Supported by Hindenburg, Ludendorff increasingly meddled in political affairs, ultimately leading to what some historians have called the ‘Silent Dictatorship’. Ludendorff, however, refused to consider the idea of an outright military dictatorship, despite at one point having the chancellorship almost thrust upon him.41 Nonetheless, by the final months of the war Ludendorff held almost total political power in his hands, marginalizing the Kaiser, the Chancellor, and the Reichstag.
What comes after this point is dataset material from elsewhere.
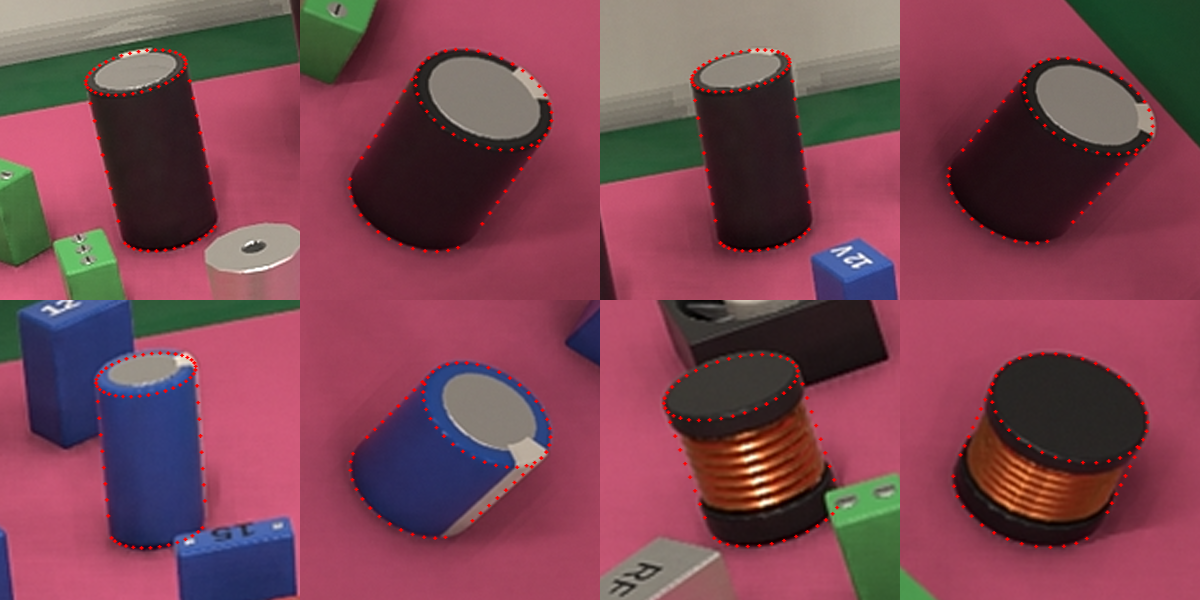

Disingenuously, Ludendorff later quibbled in his memoirs: ‘Unfortunately, the government did not state clearly and emphatically in public that it, and not General Ludendorff, was governing.’42 In the attempt to exercise increasingly tighter control over all aspects of Germany’s wartime economy and society, Ludendorff and his close circle at the OHL forced through three successive political measures that not only failed to achieve their stated intent, but actually caused greater damage and inefficiency, and lost effort at the time when Germany could afford it least. Throughout 1918 the combined effects of these three measures progressively corroded the German Army from within.